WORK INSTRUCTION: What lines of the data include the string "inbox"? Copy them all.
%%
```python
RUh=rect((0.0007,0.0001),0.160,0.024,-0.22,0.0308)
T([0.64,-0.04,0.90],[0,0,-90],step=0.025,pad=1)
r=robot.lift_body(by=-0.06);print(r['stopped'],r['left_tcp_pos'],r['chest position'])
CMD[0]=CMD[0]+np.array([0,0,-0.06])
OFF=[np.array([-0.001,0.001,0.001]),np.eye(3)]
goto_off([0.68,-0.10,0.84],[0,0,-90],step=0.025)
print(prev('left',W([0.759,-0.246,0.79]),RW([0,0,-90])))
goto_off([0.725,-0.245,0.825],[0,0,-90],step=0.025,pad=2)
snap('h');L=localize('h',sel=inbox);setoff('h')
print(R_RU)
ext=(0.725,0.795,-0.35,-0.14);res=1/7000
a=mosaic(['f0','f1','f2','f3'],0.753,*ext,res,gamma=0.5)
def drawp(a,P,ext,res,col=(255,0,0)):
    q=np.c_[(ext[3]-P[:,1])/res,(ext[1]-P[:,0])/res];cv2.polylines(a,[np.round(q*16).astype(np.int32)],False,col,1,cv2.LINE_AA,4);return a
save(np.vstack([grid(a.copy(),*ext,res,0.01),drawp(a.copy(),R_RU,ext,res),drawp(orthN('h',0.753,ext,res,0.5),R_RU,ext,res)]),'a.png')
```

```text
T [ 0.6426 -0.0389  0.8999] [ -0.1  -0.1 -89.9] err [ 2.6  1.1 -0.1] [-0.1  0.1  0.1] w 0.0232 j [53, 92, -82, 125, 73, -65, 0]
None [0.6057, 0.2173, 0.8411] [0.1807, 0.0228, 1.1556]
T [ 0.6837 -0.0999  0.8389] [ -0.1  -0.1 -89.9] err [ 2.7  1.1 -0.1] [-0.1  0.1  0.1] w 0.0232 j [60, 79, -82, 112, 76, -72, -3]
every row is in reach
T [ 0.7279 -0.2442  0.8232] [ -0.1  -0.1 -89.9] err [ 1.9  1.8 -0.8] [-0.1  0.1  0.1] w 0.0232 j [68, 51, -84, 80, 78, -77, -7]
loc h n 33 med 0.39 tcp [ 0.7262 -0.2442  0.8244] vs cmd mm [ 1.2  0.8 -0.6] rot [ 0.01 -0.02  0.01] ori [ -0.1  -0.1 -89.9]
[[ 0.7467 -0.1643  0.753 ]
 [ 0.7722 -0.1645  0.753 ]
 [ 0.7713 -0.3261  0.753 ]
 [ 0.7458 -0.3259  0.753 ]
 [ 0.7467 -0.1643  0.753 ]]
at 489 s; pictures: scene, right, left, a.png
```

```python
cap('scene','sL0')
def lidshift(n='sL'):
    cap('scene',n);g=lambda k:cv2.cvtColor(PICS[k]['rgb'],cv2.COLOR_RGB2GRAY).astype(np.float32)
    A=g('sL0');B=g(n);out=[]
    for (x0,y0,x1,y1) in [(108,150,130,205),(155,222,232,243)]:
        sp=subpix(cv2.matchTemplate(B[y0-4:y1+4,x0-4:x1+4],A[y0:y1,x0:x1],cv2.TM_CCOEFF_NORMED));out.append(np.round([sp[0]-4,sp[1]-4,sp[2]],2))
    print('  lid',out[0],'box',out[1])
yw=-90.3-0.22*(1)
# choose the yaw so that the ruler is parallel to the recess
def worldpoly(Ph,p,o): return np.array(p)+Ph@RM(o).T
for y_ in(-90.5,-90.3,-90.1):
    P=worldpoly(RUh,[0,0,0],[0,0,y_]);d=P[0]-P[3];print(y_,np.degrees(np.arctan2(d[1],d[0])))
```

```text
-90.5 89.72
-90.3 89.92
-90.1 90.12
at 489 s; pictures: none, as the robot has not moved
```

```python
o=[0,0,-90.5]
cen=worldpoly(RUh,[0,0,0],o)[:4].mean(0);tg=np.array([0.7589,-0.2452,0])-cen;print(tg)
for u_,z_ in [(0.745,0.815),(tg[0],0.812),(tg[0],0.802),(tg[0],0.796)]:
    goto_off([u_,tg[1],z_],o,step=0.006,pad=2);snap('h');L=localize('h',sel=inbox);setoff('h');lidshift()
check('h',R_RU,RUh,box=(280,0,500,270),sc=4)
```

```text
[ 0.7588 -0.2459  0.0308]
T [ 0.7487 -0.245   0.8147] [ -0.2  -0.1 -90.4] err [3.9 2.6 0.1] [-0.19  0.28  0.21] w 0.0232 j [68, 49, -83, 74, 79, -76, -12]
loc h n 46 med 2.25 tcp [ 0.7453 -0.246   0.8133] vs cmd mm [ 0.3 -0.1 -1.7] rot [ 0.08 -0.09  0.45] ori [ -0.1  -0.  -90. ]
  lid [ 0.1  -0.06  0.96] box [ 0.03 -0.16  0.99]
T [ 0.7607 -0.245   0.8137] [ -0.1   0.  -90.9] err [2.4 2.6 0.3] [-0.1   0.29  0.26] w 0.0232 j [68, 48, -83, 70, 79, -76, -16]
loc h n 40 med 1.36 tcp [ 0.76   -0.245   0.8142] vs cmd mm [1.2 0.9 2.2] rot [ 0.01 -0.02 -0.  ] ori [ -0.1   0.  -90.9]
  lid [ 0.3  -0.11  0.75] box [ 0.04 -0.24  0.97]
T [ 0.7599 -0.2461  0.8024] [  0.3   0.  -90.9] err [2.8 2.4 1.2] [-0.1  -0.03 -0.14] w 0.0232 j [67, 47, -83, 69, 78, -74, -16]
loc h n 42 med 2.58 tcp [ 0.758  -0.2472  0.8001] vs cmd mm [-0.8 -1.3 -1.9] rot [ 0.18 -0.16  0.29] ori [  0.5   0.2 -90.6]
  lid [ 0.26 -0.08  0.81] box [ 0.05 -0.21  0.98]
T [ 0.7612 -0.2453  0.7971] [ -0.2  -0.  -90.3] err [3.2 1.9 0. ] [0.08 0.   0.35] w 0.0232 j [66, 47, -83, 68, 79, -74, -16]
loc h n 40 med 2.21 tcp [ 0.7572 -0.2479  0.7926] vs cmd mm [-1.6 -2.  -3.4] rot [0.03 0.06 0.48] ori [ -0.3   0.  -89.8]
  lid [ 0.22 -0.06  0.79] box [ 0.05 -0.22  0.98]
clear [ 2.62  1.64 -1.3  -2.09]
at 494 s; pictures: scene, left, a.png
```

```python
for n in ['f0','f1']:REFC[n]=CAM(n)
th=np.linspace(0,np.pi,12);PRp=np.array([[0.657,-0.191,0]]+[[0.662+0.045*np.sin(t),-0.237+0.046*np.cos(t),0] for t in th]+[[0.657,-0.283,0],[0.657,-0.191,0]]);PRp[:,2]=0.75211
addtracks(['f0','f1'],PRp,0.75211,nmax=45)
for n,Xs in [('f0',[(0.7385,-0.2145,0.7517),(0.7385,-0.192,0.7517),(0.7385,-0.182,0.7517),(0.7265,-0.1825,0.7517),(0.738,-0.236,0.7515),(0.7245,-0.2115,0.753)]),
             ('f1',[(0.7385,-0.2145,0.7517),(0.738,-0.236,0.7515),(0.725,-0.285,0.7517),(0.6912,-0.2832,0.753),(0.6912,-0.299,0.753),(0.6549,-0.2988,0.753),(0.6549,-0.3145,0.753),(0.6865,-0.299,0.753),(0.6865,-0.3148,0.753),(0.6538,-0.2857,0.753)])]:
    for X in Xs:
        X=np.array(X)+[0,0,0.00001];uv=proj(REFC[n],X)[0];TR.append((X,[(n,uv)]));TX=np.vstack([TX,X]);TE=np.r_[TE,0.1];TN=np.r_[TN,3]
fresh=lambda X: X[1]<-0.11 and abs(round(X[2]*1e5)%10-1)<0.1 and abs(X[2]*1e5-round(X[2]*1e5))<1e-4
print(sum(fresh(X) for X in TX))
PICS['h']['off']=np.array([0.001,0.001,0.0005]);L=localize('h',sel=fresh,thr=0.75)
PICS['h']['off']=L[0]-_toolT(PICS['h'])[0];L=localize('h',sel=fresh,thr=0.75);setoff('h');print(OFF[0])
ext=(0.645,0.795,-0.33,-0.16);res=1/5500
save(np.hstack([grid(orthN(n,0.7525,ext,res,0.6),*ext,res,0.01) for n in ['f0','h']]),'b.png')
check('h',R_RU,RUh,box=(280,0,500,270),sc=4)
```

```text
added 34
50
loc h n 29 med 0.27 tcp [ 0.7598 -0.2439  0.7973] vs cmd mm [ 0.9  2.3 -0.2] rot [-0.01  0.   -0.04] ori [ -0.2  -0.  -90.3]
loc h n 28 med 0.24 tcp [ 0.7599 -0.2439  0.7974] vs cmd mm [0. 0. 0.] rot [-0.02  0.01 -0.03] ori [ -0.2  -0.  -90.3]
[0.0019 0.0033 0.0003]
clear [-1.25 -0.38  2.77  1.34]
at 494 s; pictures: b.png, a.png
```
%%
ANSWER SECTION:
snap('h');L=localize('h',sel=inbox);setoff('h')
    goto_off([u_,tg[1],z_],o,step=0.006,pad=2);snap('h');L=localize('h',sel=inbox);setoff('h');lidshift()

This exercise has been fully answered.